Tütsü dumanının boşlukta kıvrılan beyâzlığındaki,
Hava taneciklerini öperek uzayan beyaz benim.

O ruh,
O ruh benim adım.
O, o benim yaşam pınarım.
O benim sadâkatim.

O ruh benim.

Sonsuzluk nidâsı içinde çırpınan hayâletin sulieti,
Fokurdayan kaynar sulardaki beddualar, benim.

Benim o sesleniş.
Eski aşklara çağrı benim.
Eski yollardaki kaybolmuş gezgin benim.
Göçebe çadırımın tentesini aydınlatan kandil ışığı benim.

Mai benim adım.
De bağlaçlarında kaybolan.
Mai ve siyah.
Siyah ve beyaz.

Birbirinin aynı cümlelerdeki farklı manâlar benim aslında.
Kelimesiz kurulan cümleler benim.

Binbir çeşidim ben, bir çeşitten türeyen.
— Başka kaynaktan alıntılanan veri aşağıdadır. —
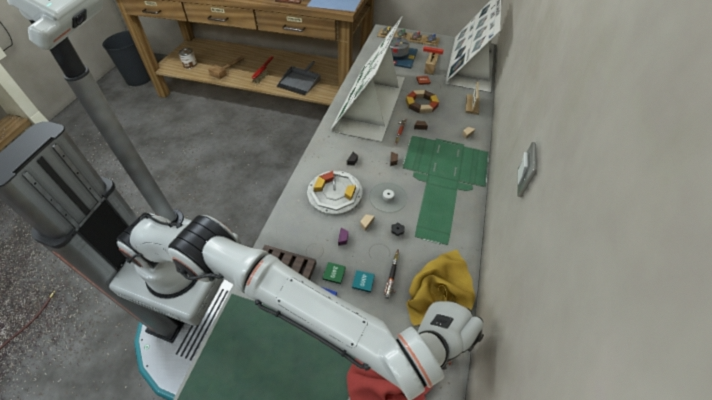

Aşk benim, aşık benim, aşk pınarı benim.

Ben bir hiçim.

O olmadan, olamayan.

Ben bir noktayım.

Cümlenin sonuna yakışan.

Bir birlikteliği taşıyan.

Bir anlam olmadan, kuru bir susuntuyum ben.

Bazen üç noktayım, anlamları deviren.

Bazen üç noktayım ben, sonsuzluğa uzanan...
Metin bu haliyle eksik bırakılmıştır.